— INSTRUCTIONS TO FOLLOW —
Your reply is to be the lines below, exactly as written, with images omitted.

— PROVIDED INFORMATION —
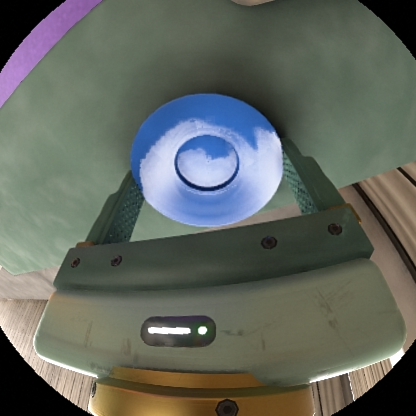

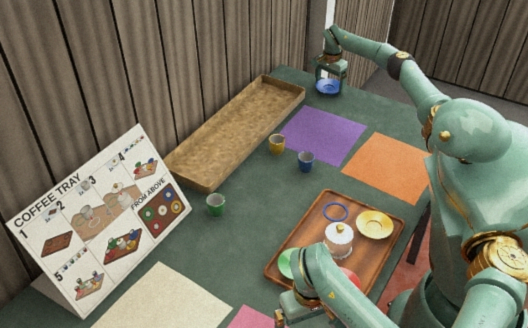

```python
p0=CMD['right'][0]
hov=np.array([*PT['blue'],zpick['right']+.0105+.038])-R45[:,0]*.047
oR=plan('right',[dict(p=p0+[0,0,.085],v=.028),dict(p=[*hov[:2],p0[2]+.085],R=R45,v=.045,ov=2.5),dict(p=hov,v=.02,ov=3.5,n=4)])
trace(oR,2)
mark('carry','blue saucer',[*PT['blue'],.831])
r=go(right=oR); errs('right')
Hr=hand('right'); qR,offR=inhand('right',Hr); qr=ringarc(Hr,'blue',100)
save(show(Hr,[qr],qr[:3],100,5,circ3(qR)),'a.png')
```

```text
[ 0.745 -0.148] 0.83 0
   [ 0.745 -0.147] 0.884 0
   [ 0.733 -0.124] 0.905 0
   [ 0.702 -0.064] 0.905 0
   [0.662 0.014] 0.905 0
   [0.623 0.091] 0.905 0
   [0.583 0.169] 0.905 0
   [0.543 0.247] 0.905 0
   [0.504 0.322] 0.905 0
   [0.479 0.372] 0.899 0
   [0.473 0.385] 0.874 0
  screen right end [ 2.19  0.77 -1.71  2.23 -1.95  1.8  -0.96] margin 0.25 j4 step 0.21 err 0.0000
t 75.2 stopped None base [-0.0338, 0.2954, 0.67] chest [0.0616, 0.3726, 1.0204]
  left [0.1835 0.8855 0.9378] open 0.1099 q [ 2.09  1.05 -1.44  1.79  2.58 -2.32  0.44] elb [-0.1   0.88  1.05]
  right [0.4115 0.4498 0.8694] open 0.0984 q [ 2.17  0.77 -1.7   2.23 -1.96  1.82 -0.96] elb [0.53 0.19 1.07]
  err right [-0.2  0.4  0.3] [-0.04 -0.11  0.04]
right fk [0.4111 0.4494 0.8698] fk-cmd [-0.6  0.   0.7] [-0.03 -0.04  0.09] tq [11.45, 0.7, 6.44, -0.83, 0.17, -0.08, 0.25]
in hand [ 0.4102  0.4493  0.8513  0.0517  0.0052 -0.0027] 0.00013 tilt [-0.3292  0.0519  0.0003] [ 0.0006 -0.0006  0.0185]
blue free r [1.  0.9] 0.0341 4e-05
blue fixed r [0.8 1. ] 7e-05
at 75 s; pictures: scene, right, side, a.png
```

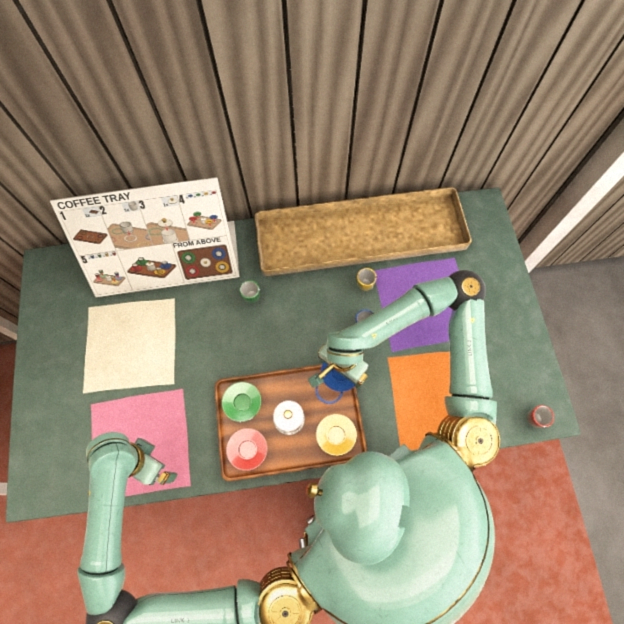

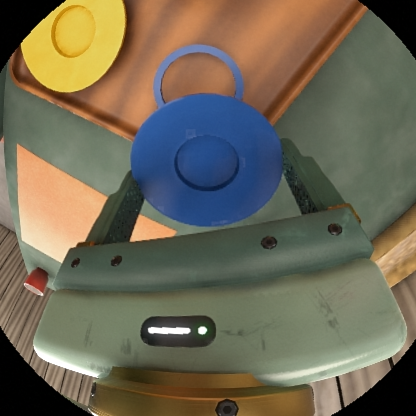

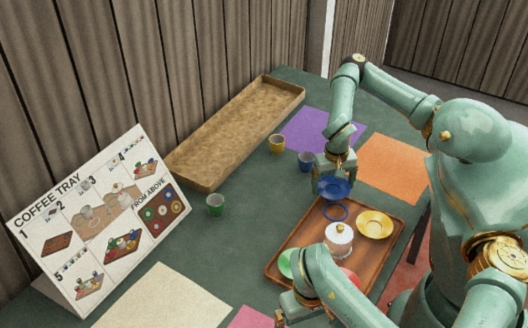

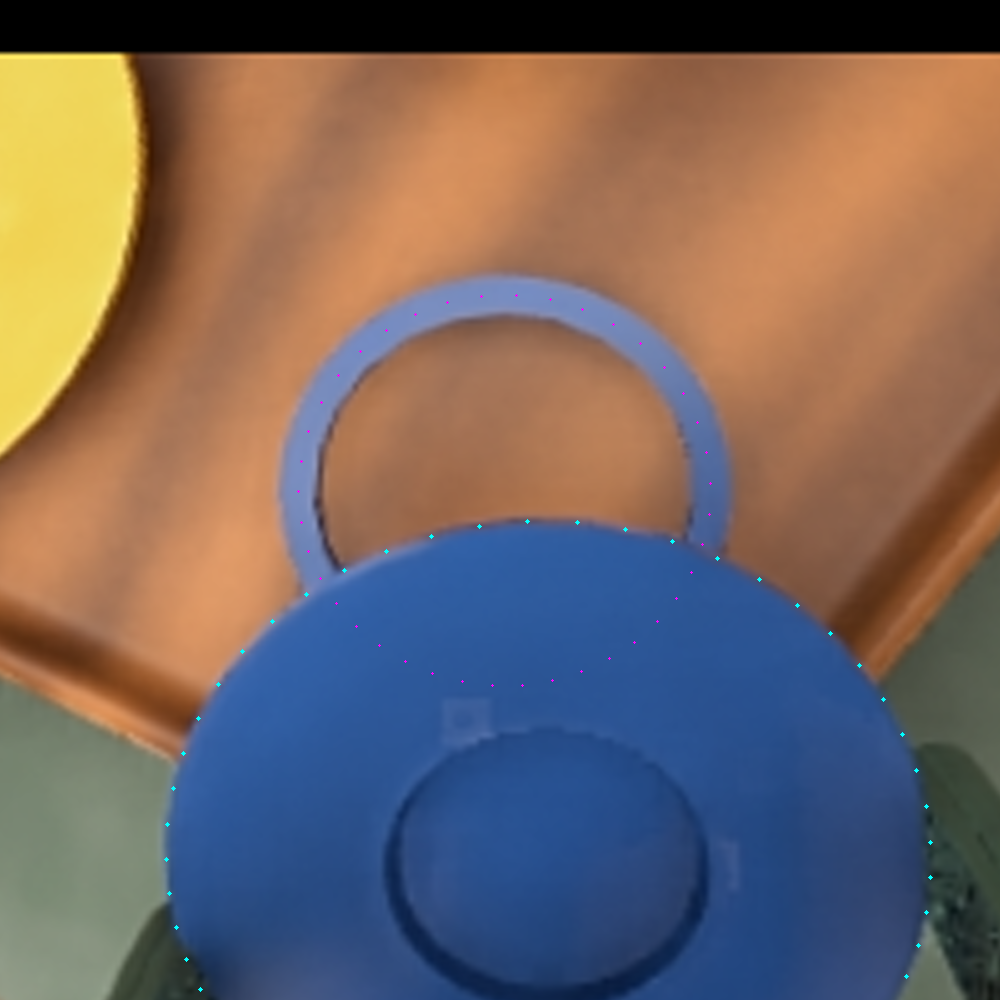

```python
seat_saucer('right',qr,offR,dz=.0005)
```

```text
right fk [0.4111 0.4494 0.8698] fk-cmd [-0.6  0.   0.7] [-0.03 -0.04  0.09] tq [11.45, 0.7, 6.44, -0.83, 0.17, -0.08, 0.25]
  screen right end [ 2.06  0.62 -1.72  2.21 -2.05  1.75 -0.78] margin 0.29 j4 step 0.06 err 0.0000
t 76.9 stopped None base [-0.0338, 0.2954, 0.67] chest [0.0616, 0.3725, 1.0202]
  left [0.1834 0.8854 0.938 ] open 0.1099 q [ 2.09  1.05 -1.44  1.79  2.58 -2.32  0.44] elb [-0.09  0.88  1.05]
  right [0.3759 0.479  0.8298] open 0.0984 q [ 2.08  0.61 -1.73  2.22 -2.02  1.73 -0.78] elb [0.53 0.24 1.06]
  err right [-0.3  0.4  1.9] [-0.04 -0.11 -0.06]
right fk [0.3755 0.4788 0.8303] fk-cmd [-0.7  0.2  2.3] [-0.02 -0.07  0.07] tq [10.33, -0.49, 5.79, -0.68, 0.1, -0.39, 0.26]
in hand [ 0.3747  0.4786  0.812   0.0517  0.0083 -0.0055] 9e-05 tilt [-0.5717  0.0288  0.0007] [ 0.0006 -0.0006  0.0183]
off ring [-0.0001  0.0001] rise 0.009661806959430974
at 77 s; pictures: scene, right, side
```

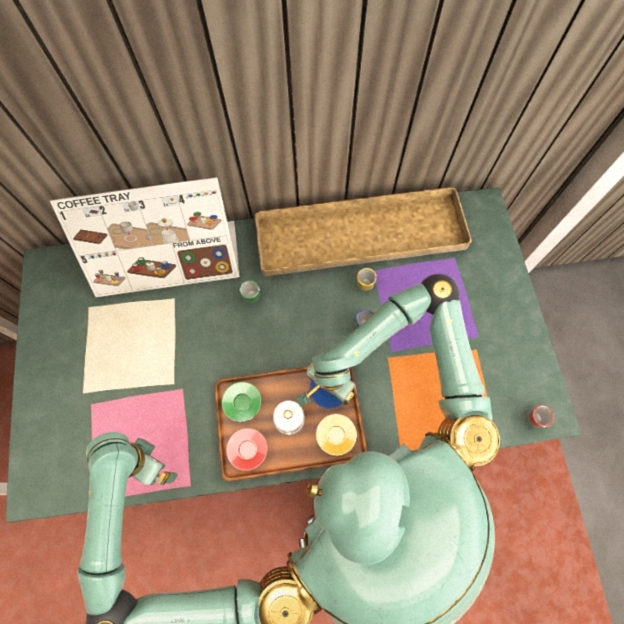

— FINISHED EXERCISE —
```python
p0=CMD['right'][0]
hov=np.array([*PT['blue'],zpick['right']+.0105+.038])-R45[:,0]*.047
oR=plan('right',[dict(p=p0+[0,0,.085],v=.028),dict(p=[*hov[:2],p0[2]+.085],R=R45,v=.045,ov=2.5),dict(p=hov,v=.02,ov=3.5,n=4)])
trace(oR,2)
mark('carry','blue saucer',[*PT['blue'],.831])
r=go(right=oR); errs('right')
Hr=hand('right'); qR,offR=inhand('right',Hr); qr=ringarc(Hr,'blue',100)
save(show(Hr,[qr],qr[:3],100,5,circ3(qR)),'a.png')
```

```text
[ 0.745 -0.148] 0.83 0
   [ 0.745 -0.147] 0.884 0
   [ 0.733 -0.124] 0.905 0
   [ 0.702 -0.064] 0.905 0
   [0.662 0.014] 0.905 0
   [0.623 0.091] 0.905 0
   [0.583 0.169] 0.905 0
   [0.543 0.247] 0.905 0
   [0.504 0.322] 0.905 0
   [0.479 0.372] 0.899 0
   [0.473 0.385] 0.874 0
  screen right end [ 2.19  0.77 -1.71  2.23 -1.95  1.8  -0.96] margin 0.25 j4 step 0.21 err 0.0000
t 75.2 stopped None base [-0.0338, 0.2954, 0.67] chest [0.0616, 0.3726, 1.0204]
  left [0.1835 0.8855 0.9378] open 0.1099 q [ 2.09  1.05 -1.44  1.79  2.58 -2.32  0.44] elb [-0.1   0.88  1.05]
  right [0.4115 0.4498 0.8694] open 0.0984 q [ 2.17  0.77 -1.7   2.23 -1.96  1.82 -0.96] elb [0.53 0.19 1.07]
  err right [-0.2  0.4  0.3] [-0.04 -0.11  0.04]
right fk [0.4111 0.4494 0.8698] fk-cmd [-0.6  0.   0.7] [-0.03 -0.04  0.09] tq [11.45, 0.7, 6.44, -0.83, 0.17, -0.08, 0.25]
in hand [ 0.4102  0.4493  0.8513  0.0517  0.0052 -0.0027] 0.00013 tilt [-0.3292  0.0519  0.0003] [ 0.0006 -0.0006  0.0185]
blue free r [1.  0.9] 0.0341 4e-05
blue fixed r [0.8 1. ] 7e-05
at 75 s; pictures: scene, right, side, a.png
```





```python
seat_saucer('right',qr,offR,dz=.0005)
```

```text
right fk [0.4111 0.4494 0.8698] fk-cmd [-0.6  0.   0.7] [-0.03 -0.04  0.09] tq [11.45, 0.7, 6.44, -0.83, 0.17, -0.08, 0.25]
  screen right end [ 2.06  0.62 -1.72  2.21 -2.05  1.75 -0.78] margin 0.29 j4 step 0.06 err 0.0000
t 76.9 stopped None base [-0.0338, 0.2954, 0.67] chest [0.0616, 0.3725, 1.0202]
  left [0.1834 0.8854 0.938 ] open 0.1099 q [ 2.09  1.05 -1.44  1.79  2.58 -2.32  0.44] elb [-0.09  0.88  1.05]
  right [0.3759 0.479  0.8298] open 0.0984 q [ 2.08  0.61 -1.73  2.22 -2.02  1.73 -0.78] elb [0.53 0.24 1.06]
  err right [-0.3  0.4  1.9] [-0.04 -0.11 -0.06]
right fk [0.3755 0.4788 0.8303] fk-cmd [-0.7  0.2  2.3] [-0.02 -0.07  0.07] tq [10.33, -0.49, 5.79, -0.68, 0.1, -0.39, 0.26]
in hand [ 0.3747  0.4786  0.812   0.0517  0.0083 -0.0055] 9e-05 tilt [-0.5717  0.0288  0.0007] [ 0.0006 -0.0006  0.0183]
off ring [-0.0001  0.0001] rise 0.009661806959430974
at 77 s; pictures: scene, right, side
```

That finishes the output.